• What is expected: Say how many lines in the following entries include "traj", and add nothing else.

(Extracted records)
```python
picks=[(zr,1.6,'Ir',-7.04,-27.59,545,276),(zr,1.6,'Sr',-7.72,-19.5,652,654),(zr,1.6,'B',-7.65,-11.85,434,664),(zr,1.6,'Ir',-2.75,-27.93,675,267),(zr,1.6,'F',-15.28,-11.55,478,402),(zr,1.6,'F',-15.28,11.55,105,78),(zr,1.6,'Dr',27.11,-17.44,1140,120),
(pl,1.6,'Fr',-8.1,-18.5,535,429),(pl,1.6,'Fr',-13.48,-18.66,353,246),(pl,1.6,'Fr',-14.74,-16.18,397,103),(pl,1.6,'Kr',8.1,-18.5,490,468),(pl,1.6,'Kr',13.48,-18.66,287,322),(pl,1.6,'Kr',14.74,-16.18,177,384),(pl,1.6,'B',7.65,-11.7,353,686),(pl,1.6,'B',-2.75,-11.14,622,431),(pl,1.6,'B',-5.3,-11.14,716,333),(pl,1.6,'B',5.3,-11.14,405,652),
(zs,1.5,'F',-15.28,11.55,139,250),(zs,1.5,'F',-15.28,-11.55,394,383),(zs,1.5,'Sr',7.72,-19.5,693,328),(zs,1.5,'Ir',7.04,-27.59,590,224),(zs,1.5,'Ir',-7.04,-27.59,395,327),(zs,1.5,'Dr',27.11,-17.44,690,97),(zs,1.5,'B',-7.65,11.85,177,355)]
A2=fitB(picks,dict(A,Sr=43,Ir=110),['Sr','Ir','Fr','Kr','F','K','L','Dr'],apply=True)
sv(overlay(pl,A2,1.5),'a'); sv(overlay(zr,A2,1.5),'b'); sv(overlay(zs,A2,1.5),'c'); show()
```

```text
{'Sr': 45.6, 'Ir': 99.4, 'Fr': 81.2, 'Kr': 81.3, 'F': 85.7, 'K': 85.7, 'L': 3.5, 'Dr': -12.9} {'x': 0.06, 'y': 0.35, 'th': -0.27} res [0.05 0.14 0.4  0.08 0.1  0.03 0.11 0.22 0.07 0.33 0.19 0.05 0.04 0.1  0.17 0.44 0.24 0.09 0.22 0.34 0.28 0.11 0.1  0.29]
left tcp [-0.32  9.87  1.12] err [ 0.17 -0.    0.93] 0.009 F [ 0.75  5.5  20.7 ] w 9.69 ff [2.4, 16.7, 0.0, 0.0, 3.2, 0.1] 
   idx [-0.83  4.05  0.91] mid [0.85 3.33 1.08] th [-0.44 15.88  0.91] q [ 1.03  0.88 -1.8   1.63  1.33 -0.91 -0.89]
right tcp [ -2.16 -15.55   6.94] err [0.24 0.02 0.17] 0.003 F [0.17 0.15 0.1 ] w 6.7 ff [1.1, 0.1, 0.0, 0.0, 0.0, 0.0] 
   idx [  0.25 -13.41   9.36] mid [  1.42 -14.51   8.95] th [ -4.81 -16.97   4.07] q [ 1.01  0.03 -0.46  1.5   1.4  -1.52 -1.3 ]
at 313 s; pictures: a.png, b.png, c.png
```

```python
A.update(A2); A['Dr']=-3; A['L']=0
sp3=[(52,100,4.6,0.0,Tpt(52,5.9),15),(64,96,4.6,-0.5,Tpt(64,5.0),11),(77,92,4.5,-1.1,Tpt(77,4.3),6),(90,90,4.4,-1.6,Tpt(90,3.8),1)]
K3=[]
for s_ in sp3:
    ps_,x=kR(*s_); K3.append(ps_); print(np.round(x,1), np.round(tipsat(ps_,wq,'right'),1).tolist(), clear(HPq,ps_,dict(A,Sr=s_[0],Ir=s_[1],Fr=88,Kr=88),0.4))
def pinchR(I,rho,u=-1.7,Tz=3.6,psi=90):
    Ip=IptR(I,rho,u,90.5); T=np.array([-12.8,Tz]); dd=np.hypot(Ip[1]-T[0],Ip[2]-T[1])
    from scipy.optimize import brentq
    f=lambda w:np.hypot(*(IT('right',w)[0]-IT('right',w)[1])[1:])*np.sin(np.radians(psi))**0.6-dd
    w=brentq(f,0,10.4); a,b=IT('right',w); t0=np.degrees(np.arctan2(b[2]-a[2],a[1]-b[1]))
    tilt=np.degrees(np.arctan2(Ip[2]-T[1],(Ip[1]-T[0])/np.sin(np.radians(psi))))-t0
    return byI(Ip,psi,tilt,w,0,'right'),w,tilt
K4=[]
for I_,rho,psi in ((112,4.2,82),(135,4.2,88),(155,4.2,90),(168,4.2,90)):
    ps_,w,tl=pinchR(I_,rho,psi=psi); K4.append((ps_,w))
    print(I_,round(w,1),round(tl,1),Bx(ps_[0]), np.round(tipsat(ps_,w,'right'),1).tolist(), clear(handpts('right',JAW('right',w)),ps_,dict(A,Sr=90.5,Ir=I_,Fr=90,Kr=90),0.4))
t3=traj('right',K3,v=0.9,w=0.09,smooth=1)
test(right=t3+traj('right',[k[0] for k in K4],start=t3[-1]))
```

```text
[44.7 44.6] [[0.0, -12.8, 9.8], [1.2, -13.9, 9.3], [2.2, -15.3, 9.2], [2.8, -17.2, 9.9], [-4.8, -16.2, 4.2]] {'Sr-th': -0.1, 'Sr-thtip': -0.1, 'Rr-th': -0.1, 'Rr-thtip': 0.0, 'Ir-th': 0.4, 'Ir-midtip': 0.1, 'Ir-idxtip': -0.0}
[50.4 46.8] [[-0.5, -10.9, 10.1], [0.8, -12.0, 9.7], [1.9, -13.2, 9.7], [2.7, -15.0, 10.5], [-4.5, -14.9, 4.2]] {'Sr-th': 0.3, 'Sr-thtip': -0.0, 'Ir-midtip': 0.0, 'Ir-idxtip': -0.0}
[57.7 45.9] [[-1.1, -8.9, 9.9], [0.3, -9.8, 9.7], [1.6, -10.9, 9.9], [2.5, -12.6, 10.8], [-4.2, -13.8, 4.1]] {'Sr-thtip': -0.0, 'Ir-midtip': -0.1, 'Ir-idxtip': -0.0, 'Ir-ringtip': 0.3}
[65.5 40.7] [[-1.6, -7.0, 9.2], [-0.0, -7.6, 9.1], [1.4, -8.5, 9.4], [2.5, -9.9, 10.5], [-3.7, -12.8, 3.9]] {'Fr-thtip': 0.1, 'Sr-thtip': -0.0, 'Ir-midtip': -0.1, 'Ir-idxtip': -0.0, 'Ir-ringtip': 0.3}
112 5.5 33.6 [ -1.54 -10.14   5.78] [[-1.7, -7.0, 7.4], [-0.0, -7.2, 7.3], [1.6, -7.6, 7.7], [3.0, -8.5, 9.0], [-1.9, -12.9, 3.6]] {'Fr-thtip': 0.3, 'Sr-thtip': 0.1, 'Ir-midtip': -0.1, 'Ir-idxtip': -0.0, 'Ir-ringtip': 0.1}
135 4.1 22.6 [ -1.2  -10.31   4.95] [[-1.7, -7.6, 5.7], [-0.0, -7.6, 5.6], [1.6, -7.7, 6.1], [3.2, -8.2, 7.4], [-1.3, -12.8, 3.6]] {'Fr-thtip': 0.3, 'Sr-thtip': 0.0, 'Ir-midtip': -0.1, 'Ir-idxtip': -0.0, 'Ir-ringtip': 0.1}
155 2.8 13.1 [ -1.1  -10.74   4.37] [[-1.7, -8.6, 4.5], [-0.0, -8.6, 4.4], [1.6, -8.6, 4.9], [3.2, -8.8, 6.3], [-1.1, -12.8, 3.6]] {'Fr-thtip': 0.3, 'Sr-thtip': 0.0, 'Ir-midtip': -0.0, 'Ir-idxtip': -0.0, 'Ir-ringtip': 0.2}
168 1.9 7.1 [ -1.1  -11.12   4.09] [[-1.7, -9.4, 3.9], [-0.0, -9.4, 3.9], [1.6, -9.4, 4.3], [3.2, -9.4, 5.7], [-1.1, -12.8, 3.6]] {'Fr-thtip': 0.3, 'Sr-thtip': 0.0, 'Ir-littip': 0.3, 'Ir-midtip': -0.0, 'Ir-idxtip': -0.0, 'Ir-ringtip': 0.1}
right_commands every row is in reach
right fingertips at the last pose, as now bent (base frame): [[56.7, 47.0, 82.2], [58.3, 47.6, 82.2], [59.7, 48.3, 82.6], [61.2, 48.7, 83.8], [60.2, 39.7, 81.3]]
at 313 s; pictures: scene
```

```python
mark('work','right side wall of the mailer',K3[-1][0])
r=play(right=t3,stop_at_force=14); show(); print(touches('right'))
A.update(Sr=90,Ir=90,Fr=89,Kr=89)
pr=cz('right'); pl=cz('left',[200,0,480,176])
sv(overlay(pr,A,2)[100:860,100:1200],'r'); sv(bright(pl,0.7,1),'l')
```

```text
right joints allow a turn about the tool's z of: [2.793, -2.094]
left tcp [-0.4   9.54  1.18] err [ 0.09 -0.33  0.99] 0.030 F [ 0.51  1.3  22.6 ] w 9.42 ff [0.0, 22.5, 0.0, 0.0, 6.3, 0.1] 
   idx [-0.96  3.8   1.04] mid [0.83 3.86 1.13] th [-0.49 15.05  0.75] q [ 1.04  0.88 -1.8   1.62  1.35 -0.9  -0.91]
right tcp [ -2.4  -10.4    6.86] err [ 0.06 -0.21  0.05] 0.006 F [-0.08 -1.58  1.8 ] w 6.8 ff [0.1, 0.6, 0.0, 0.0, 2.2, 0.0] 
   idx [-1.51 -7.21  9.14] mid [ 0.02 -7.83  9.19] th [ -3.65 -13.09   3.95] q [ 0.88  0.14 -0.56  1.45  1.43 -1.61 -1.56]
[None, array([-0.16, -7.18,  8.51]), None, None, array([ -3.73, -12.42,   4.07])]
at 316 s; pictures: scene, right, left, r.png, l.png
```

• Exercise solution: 2